Il 2016 sta regalando grandi soddisfazioni ai fan del thrash metal. Tutti i grandi nomi della scena, infatti, hanno rilasciato album di alta qualità e potevano dunque essere da meno i Testament? La risposta è no. La band guidata dal carismatico Chuck Billy era attesa al varco, ma non ha deluso le aspettative che si erano venute a creare da quando questo “Brotherhood Of The Snake” è stato annunciato. Questa nuova raccolta di inediti della band americana si posiziona senza problemi tra i migliori capitoli del gruppo e si dimostra spanne sopra al precedente “Dark Roots Of The Earth” che convinceva solamente nella prima parte poiché gli ultimi brani evidenziavano un calo della qualità abbastanza netto. “Brotherhood Of The Snake” invece non ha punti deboli e suona estremamente aggressivo: sebbene sia stato composto quasi solo da Eric Peterson il disco si dimostra piuttosto variegato alternando pezzi più violenti come la buona “The Number Game” a pezzi più heavy come “Born In A Rut“. Prima di parlare in senso stretto di musica è necessario spendere due parole sul concept dietro al disco, poiché l’intero lavoro è basato dal punto di visto lirico su un’ipotetica fratellanza che comanda il mondo e che ovviamente influenza il corso della storia e la società stessa.
Musicalmente parlando il disco invece si dimostra inattaccabile, totalmente solido e ha il pregio di mettere assieme tutti i volti dei Testament, da quello più heavy e catchy con la già citata “Born In A Rut“, passando per quello più aggressivo con la titletrack o “Stronghold“. Il sottoscritto ha sempre visto Eric Peterson come l’anima più estrema dei Testament, mentre Alex Skolnick come quella più melodica. Nonostante il disco sia stato composto quasi solo dal primo, la melodia non manca e dimostra la versatilità di Peterson dal punto di vista compositivo; emblematica in questo senso “Neptune’s Spear” dove le parti soliste sono ben fatte e si dimostrano fondamentali per la riuscita del brano. L’unico brano che suona meno ispirato degli altri è “Black Jack“, poiché non ha nulla che lo renda memorabile, ma non va considerato un filler.

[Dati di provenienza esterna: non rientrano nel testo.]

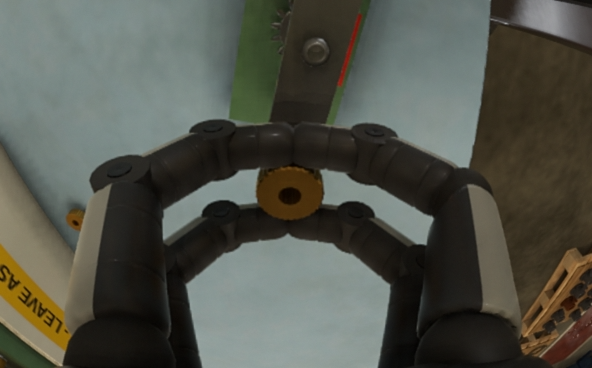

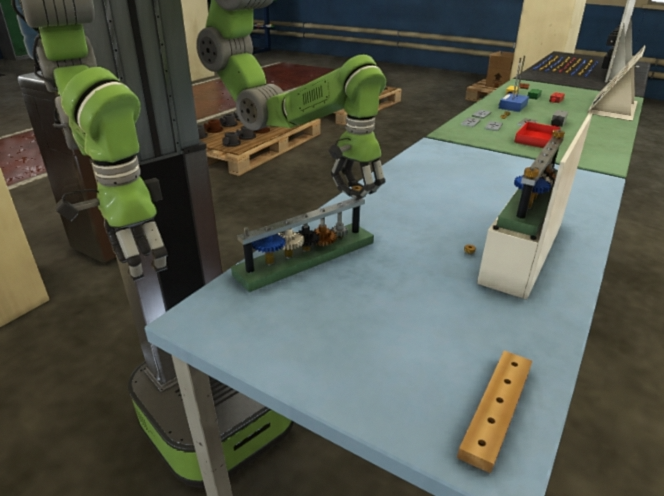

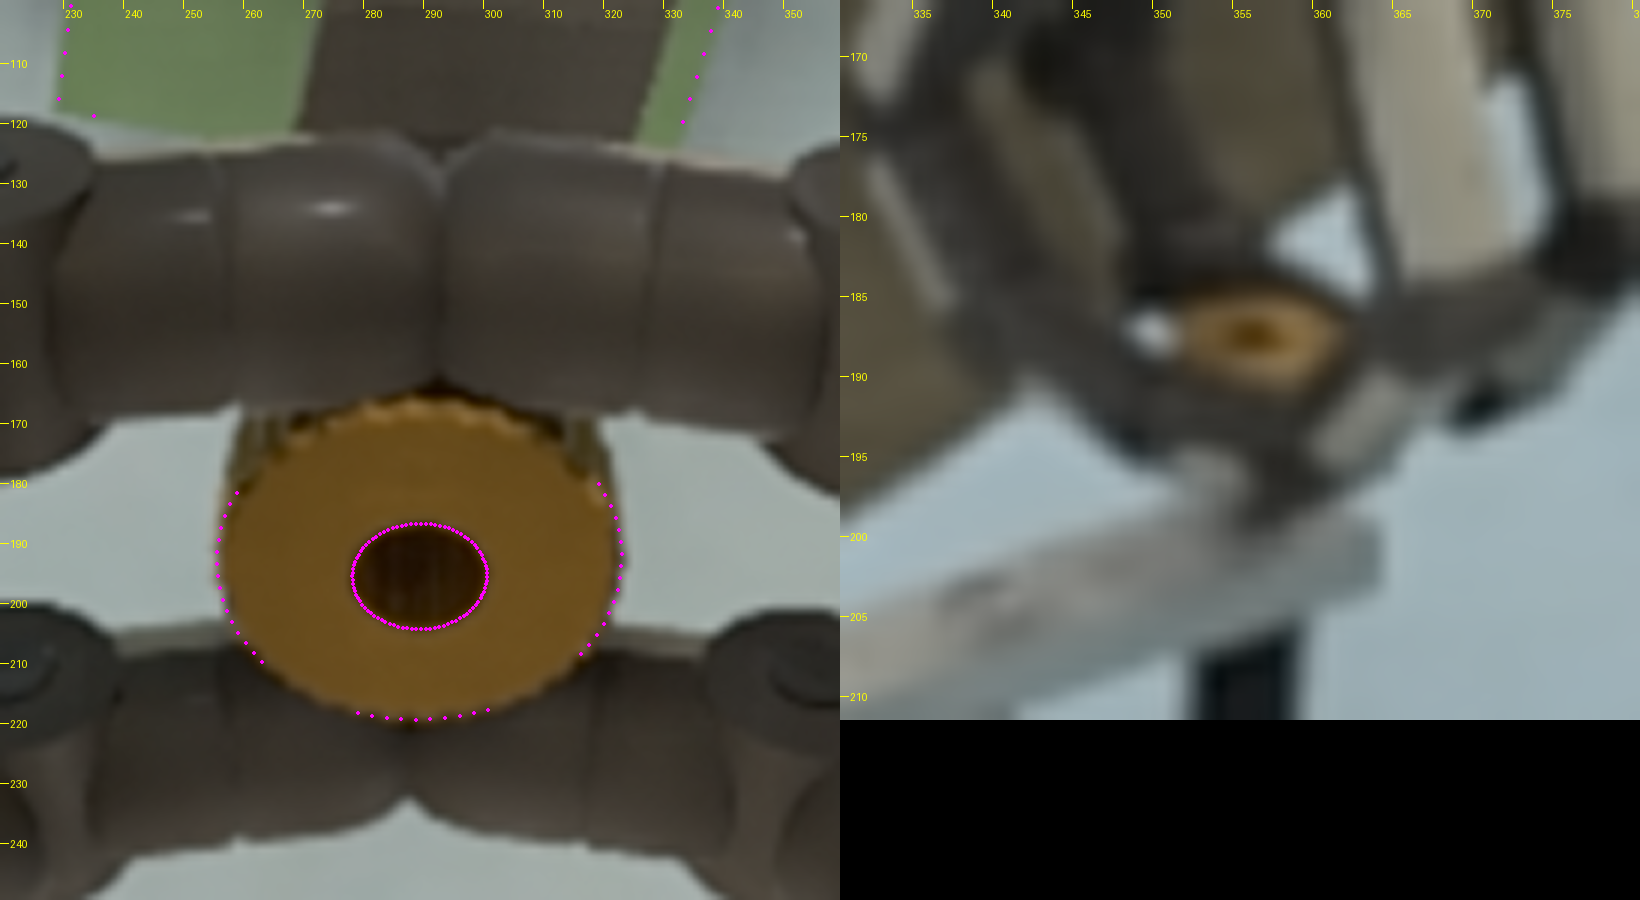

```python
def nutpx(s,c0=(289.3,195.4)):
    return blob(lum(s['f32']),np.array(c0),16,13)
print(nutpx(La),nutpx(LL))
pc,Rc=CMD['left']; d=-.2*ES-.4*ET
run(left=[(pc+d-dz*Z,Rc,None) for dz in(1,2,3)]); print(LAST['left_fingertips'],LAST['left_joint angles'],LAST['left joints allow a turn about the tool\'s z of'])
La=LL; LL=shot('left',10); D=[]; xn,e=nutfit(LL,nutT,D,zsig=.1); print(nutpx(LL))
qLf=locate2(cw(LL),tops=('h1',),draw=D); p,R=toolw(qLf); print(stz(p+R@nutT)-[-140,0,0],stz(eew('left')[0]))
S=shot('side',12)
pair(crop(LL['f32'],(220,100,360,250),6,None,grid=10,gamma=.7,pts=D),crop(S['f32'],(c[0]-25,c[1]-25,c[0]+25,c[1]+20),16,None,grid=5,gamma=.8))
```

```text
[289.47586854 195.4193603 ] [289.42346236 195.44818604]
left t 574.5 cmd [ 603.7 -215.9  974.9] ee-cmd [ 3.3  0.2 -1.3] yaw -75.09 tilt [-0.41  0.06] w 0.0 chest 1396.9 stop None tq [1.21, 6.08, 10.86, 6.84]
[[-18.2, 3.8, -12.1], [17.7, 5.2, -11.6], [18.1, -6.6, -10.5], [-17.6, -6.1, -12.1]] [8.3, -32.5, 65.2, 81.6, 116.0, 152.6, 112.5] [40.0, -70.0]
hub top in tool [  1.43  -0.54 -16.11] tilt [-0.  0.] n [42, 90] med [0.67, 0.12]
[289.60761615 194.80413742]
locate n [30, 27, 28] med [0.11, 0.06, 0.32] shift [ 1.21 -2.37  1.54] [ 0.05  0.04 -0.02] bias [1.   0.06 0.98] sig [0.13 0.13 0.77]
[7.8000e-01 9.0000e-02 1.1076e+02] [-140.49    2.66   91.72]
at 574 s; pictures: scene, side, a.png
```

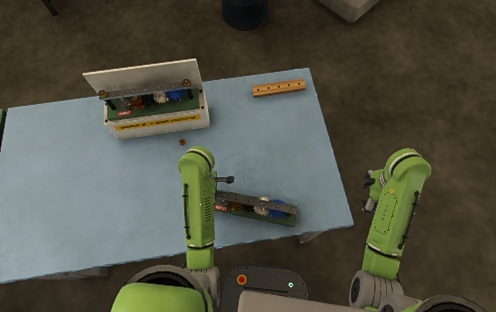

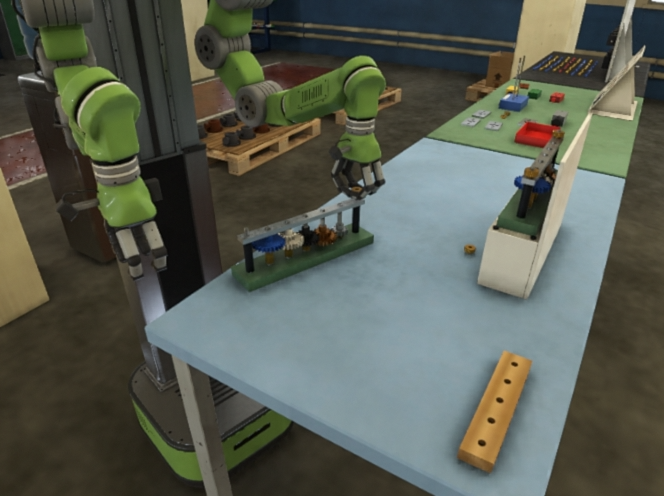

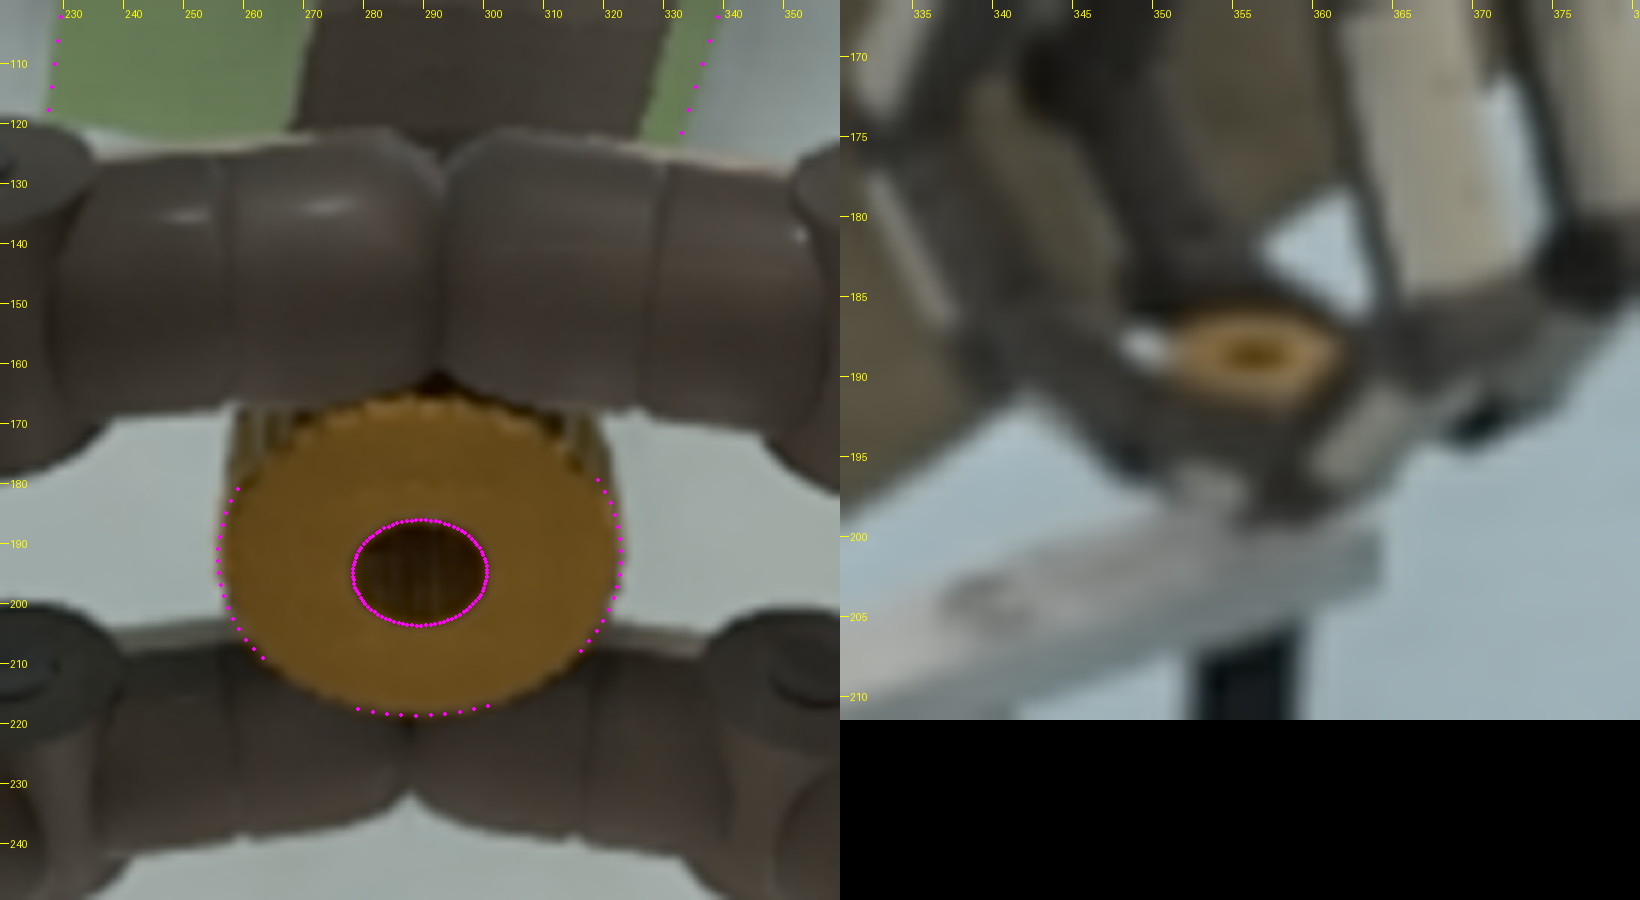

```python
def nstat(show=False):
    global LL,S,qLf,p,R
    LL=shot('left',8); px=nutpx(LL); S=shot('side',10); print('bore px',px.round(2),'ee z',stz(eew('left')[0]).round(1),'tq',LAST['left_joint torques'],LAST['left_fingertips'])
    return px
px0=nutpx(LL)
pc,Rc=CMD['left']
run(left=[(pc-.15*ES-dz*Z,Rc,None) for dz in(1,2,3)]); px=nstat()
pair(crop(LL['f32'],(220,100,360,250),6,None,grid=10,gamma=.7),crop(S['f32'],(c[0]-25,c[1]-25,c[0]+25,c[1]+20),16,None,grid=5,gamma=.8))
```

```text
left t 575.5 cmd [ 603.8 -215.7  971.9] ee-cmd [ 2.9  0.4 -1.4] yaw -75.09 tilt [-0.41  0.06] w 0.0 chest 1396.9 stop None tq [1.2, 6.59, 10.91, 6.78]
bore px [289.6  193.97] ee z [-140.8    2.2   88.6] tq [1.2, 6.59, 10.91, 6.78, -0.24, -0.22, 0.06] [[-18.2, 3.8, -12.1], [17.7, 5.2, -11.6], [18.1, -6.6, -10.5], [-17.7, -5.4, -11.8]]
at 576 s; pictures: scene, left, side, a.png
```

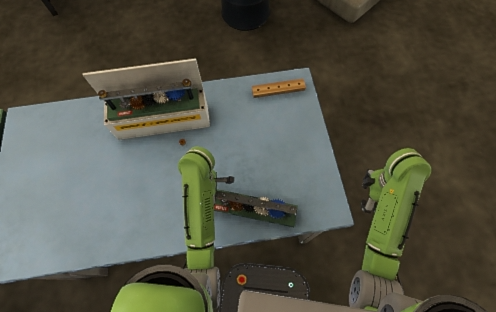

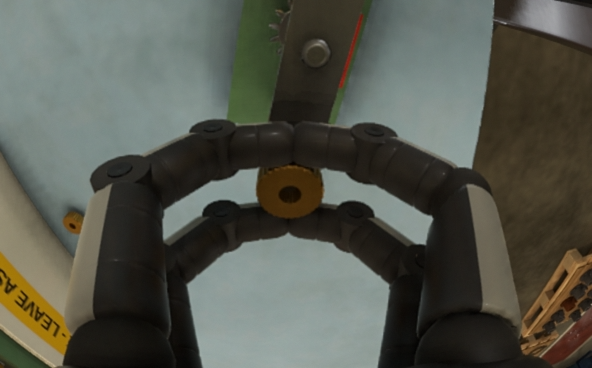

“Brotherhood Of The Snake” si rivela dunque una delle migliori prove in studio dei Testament e si prende a mani basse il titolo di “album dell’anno”. Questa volta i Nostri hanno fatto centro offrendo ai fan un album completo e curato sotto ogni punto di vista e che cresce continuamente con gli ascolti. Da segnalare vi è anche la produzione che si dimostra compatta e riesce a dare un valore aggiunto ai brani, trasmettendo l’energia e l’impegno che la band ha messo in questo album.